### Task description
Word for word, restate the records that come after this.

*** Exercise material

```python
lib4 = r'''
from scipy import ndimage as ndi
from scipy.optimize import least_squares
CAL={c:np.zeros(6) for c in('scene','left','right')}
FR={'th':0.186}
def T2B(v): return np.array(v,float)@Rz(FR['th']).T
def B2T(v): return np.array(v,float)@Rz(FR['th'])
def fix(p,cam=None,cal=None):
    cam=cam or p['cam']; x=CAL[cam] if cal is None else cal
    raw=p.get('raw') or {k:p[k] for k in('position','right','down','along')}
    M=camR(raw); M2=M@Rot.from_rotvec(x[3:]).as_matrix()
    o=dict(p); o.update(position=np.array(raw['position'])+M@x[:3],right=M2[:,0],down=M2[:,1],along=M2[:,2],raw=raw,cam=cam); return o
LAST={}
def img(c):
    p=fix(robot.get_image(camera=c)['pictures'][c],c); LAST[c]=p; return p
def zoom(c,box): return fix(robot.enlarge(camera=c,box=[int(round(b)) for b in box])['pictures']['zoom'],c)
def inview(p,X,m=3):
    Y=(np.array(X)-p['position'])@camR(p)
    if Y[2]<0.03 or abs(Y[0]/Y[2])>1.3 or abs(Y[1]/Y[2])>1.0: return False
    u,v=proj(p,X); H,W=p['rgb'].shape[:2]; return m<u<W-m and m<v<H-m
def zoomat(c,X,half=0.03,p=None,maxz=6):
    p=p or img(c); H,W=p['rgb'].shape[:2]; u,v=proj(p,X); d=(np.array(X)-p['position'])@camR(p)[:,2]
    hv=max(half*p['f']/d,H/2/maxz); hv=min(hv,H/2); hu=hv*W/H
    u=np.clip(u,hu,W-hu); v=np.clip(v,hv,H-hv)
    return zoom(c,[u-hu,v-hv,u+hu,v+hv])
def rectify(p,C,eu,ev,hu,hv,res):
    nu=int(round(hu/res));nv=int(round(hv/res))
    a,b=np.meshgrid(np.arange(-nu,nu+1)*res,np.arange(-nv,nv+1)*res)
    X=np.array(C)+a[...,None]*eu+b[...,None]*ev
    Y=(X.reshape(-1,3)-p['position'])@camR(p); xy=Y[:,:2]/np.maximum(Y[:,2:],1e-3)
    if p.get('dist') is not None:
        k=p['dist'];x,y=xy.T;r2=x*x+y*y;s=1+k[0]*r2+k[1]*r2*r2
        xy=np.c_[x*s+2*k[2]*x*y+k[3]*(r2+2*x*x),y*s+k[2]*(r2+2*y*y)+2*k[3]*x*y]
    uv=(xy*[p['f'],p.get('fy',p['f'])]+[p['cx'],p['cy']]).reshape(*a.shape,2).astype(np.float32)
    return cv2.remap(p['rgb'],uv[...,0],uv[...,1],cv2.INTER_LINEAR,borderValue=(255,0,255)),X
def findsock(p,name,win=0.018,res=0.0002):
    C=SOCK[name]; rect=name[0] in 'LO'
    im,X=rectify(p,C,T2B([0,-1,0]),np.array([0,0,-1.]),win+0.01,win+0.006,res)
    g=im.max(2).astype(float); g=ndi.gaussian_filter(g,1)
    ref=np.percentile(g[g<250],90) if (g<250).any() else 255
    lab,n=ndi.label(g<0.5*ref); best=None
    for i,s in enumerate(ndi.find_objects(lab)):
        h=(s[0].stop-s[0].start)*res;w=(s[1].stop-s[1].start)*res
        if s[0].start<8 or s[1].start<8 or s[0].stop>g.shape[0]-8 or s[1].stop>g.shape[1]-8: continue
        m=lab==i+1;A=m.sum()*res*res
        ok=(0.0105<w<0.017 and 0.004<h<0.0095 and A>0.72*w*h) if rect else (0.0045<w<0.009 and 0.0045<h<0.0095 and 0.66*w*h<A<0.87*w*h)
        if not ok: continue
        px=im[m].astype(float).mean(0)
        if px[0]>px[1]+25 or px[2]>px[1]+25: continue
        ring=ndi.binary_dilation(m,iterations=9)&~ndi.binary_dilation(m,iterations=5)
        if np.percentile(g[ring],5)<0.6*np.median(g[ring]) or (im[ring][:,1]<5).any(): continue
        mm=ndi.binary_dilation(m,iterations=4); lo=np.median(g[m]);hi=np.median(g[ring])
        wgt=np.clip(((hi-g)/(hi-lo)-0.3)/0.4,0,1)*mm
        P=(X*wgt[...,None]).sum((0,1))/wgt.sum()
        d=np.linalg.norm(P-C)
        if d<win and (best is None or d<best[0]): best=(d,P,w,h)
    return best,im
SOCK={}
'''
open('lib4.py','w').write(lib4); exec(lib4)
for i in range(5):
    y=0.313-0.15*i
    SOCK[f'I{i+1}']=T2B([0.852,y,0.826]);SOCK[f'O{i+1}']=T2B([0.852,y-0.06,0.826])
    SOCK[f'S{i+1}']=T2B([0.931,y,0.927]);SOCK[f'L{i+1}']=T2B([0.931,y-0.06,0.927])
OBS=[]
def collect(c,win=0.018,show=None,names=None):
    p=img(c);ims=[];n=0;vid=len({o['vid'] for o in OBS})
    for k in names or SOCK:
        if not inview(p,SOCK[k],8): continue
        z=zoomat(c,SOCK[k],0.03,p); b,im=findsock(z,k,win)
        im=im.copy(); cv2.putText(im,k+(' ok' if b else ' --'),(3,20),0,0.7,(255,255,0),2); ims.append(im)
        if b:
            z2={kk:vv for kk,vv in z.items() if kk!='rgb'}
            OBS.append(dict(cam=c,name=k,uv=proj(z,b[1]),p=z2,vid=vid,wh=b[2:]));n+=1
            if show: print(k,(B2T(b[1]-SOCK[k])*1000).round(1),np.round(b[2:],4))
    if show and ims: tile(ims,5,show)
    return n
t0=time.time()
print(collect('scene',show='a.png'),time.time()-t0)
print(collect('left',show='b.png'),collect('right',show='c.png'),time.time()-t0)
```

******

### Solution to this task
```python
lib4 = r'''
from scipy import ndimage as ndi
from scipy.optimize import least_squares
CAL={c:np.zeros(6) for c in('scene','left','right')}
FR={'th':0.186}
def T2B(v): return np.array(v,float)@Rz(FR['th']).T
def B2T(v): return np.array(v,float)@Rz(FR['th'])
def fix(p,cam=None,cal=None):
    cam=cam or p['cam']; x=CAL[cam] if cal is None else cal
    raw=p.get('raw') or {k:p[k] for k in('position','right','down','along')}
    M=camR(raw); M2=M@Rot.from_rotvec(x[3:]).as_matrix()
    o=dict(p); o.update(position=np.array(raw['position'])+M@x[:3],right=M2[:,0],down=M2[:,1],along=M2[:,2],raw=raw,cam=cam); return o
LAST={}
def img(c):
    p=fix(robot.get_image(camera=c)['pictures'][c],c); LAST[c]=p; return p
def zoom(c,box): return fix(robot.enlarge(camera=c,box=[int(round(b)) for b in box])['pictures']['zoom'],c)
def inview(p,X,m=3):
    Y=(np.array(X)-p['position'])@camR(p)
    if Y[2]<0.03 or abs(Y[0]/Y[2])>1.3 or abs(Y[1]/Y[2])>1.0: return False
    u,v=proj(p,X); H,W=p['rgb'].shape[:2]; return m<u<W-m and m<v<H-m
def zoomat(c,X,half=0.03,p=None,maxz=6):
    p=p or img(c); H,W=p['rgb'].shape[:2]; u,v=proj(p,X); d=(np.array(X)-p['position'])@camR(p)[:,2]
    hv=max(half*p['f']/d,H/2/maxz); hv=min(hv,H/2); hu=hv*W/H
    u=np.clip(u,hu,W-hu); v=np.clip(v,hv,H-hv)
    return zoom(c,[u-hu,v-hv,u+hu,v+hv])
def rectify(p,C,eu,ev,hu,hv,res):
    nu=int(round(hu/res));nv=int(round(hv/res))
    a,b=np.meshgrid(np.arange(-nu,nu+1)*res,np.arange(-nv,nv+1)*res)
    X=np.array(C)+a[...,None]*eu+b[...,None]*ev
    Y=(X.reshape(-1,3)-p['position'])@camR(p); xy=Y[:,:2]/np.maximum(Y[:,2:],1e-3)
    if p.get('dist') is not None:
        k=p['dist'];x,y=xy.T;r2=x*x+y*y;s=1+k[0]*r2+k[1]*r2*r2
        xy=np.c_[x*s+2*k[2]*x*y+k[3]*(r2+2*x*x),y*s+k[2]*(r2+2*y*y)+2*k[3]*x*y]
    uv=(xy*[p['f'],p.get('fy',p['f'])]+[p['cx'],p['cy']]).reshape(*a.shape,2).astype(np.float32)
    return cv2.remap(p['rgb'],uv[...,0],uv[...,1],cv2.INTER_LINEAR,borderValue=(255,0,255)),X
def findsock(p,name,win=0.018,res=0.0002):
    C=SOCK[name]; rect=name[0] in 'LO'
    im,X=rectify(p,C,T2B([0,-1,0]),np.array([0,0,-1.]),win+0.01,win+0.006,res)
    g=im.max(2).astype(float); g=ndi.gaussian_filter(g,1)
    ref=np.percentile(g[g<250],90) if (g<250).any() else 255
    lab,n=ndi.label(g<0.5*ref); best=None
    for i,s in enumerate(ndi.find_objects(lab)):
        h=(s[0].stop-s[0].start)*res;w=(s[1].stop-s[1].start)*res
        if s[0].start<8 or s[1].start<8 or s[0].stop>g.shape[0]-8 or s[1].stop>g.shape[1]-8: continue
        m=lab==i+1;A=m.sum()*res*res
        ok=(0.0105<w<0.017 and 0.004<h<0.0095 and A>0.72*w*h) if rect else (0.0045<w<0.009 and 0.0045<h<0.0095 and 0.66*w*h<A<0.87*w*h)
        if not ok: continue
        px=im[m].astype(float).mean(0)
        if px[0]>px[1]+25 or px[2]>px[1]+25: continue
        ring=ndi.binary_dilation(m,iterations=9)&~ndi.binary_dilation(m,iterations=5)
        if np.percentile(g[ring],5)<0.6*np.median(g[ring]) or (im[ring][:,1]<5).any(): continue
        mm=ndi.binary_dilation(m,iterations=4); lo=np.median(g[m]);hi=np.median(g[ring])
        wgt=np.clip(((hi-g)/(hi-lo)-0.3)/0.4,0,1)*mm
        P=(X*wgt[...,None]).sum((0,1))/wgt.sum()
        d=np.linalg.norm(P-C)
        if d<win and (best is None or d<best[0]): best=(d,P,w,h)
    return best,im
SOCK={}
'''
open('lib4.py','w').write(lib4); exec(lib4)
for i in range(5):
    y=0.313-0.15*i
    SOCK[f'I{i+1}']=T2B([0.852,y,0.826]);SOCK[f'O{i+1}']=T2B([0.852,y-0.06,0.826])
    SOCK[f'S{i+1}']=T2B([0.931,y,0.927]);SOCK[f'L{i+1}']=T2B([0.931,y-0.06,0.927])
OBS=[]
def collect(c,win=0.018,show=None,names=None):
    p=img(c);ims=[];n=0;vid=len({o['vid'] for o in OBS})
    for k in names or SOCK:
        if not inview(p,SOCK[k],8): continue
        z=zoomat(c,SOCK[k],0.03,p); b,im=findsock(z,k,win)
        im=im.copy(); cv2.putText(im,k+(' ok' if b else ' --'),(3,20),0,0.7,(255,255,0),2); ims.append(im)
        if b:
            z2={kk:vv for kk,vv in z.items() if kk!='rgb'}
            OBS.append(dict(cam=c,name=k,uv=proj(z,b[1]),p=z2,vid=vid,wh=b[2:]));n+=1
            if show: print(k,(B2T(b[1]-SOCK[k])*1000).round(1),np.round(b[2:],4))
    if show and ims: tile(ims,5,show)
    return n
t0=time.time()
print(collect('scene',show='a.png'),time.time()-t0)
print(collect('left',show='b.png'),collect('right',show='c.png'),time.time()-t0)
```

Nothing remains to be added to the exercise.